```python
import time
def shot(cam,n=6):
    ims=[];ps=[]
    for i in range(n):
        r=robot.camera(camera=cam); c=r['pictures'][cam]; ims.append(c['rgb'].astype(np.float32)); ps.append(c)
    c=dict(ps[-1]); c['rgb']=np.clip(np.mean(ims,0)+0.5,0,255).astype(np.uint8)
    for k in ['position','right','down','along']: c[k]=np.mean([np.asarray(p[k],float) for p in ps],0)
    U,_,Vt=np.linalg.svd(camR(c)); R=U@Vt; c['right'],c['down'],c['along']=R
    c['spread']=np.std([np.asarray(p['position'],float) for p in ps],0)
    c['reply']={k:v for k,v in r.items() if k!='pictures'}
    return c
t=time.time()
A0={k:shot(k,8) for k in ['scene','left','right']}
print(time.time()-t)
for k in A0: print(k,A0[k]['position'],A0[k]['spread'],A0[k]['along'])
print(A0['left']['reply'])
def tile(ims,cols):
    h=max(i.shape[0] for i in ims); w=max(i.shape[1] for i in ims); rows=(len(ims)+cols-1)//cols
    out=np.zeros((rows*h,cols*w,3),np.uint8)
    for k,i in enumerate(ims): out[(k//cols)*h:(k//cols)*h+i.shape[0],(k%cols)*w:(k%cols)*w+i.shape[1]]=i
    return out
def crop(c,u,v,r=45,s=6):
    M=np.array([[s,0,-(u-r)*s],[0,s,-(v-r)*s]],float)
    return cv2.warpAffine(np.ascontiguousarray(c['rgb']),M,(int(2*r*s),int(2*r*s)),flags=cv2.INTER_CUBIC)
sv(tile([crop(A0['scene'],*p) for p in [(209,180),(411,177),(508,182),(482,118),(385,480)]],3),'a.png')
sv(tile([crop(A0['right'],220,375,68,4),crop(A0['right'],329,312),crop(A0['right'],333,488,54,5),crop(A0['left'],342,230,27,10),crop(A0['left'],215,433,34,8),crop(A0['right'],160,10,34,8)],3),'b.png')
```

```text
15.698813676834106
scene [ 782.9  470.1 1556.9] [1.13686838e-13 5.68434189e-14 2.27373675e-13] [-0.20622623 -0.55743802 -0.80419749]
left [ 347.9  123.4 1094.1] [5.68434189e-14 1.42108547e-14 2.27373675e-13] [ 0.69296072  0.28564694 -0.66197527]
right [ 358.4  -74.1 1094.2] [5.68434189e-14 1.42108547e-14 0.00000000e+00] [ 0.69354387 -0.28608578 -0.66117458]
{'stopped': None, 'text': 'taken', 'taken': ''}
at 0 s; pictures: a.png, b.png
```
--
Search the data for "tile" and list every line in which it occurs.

def tile(ims,cols):
sv(tile([crop(A0['scene'],*p) for p in [(209,180),(411,177),(508,182),(482,118),(385,480)]],3),'a.png')
sv(tile([crop(A0['right'],220,375,68,4),crop(A0['right'],329,312),crop(A0['right'],333,488,54,5),crop(A0['left'],342,230,27,10),crop(A0['left'],215,433,34,8),crop(A0['right'],160,10,34,8)],3),'b.png')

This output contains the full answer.